Property market slowdown, but ‘no crash on way’, Zoopla says
Property group Zoopla said it expects a price growth slowdown but not a housing market crash in Q4 and into 2023 as buyers react to the rising cost of borrowing.
Asking prices are already being revised downwards, it said, as sellers reprice for the season and adjust to reflect the hit to buying power.
The property portal suggested higher mortgage rates mean buying power could be reduced as much as 28% if interest rates hit 5% by year-end.
It said higher value markets like London and the South East will be hit hardest by the mortgage pricing crunch, ongoing since swap markets reacted to the mini Budget last Friday, producing volatility which lenders said has created a “moving target” which is “impossible to hit” to price both responsibly and profitably.
The firm suggested the three options available to buyers include finding a bigger deposit, buying a smaller property or buying in a cheaper area.

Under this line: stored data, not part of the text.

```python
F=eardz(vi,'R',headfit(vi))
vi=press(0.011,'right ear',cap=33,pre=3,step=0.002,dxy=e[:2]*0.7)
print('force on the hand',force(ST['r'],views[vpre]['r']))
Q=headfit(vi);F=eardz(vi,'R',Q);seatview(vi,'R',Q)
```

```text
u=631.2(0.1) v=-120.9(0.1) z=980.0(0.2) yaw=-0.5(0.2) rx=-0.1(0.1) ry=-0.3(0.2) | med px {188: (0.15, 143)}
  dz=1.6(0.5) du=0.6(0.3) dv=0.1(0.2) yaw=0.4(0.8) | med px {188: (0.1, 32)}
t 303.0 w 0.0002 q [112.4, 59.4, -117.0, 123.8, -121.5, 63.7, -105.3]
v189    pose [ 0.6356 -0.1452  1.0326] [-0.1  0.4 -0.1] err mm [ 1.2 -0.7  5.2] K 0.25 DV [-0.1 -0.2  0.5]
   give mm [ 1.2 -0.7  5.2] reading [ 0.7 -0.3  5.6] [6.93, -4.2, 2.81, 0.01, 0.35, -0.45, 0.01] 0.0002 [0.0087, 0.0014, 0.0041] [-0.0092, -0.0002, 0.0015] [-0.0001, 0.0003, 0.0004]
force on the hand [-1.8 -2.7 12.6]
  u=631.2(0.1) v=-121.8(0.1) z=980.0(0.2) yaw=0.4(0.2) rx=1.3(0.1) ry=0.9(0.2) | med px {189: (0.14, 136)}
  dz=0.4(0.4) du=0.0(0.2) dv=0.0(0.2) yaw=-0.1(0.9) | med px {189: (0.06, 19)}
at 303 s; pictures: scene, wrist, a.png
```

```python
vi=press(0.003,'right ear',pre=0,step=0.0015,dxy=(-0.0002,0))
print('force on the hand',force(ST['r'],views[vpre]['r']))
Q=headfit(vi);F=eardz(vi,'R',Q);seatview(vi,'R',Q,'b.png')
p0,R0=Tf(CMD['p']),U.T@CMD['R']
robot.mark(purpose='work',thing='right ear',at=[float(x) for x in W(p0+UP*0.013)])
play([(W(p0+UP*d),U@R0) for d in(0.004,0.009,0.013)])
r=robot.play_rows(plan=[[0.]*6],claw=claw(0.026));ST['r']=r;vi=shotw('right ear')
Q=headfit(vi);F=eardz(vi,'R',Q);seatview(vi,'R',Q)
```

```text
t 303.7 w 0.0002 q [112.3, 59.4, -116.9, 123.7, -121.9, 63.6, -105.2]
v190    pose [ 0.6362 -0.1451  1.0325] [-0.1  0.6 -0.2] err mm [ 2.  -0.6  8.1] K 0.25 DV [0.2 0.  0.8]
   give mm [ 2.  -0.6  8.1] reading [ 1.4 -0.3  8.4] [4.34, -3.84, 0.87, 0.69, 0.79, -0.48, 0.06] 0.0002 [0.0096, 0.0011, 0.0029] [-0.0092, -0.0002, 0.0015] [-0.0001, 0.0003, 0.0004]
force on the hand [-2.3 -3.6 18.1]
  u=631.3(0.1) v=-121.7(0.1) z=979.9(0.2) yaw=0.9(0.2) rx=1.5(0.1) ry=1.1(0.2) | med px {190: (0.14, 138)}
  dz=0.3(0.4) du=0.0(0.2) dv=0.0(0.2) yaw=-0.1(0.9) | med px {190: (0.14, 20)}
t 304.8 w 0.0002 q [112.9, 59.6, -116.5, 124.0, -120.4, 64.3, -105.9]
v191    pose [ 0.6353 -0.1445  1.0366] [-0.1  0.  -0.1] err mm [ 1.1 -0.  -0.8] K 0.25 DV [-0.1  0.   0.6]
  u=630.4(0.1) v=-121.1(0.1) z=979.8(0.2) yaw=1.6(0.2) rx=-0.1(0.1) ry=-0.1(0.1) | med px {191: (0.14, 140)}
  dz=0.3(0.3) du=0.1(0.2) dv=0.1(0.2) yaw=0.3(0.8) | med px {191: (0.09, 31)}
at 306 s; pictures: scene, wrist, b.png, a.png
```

Stamp duty changes announced last year will support activity in lower value markets and help first-time buyers in southern England, while the increase in the stamp duty threshold to £250,000 takes 43% of homes out of stamp duty and boosts regional markets.
‘Return to buyers’ market’
There are early signs that price sensitivity is emerging as 6% of homes listed for sale have seen the asking price adjusted downwards by 5% or more, the highest level since before the pandemic.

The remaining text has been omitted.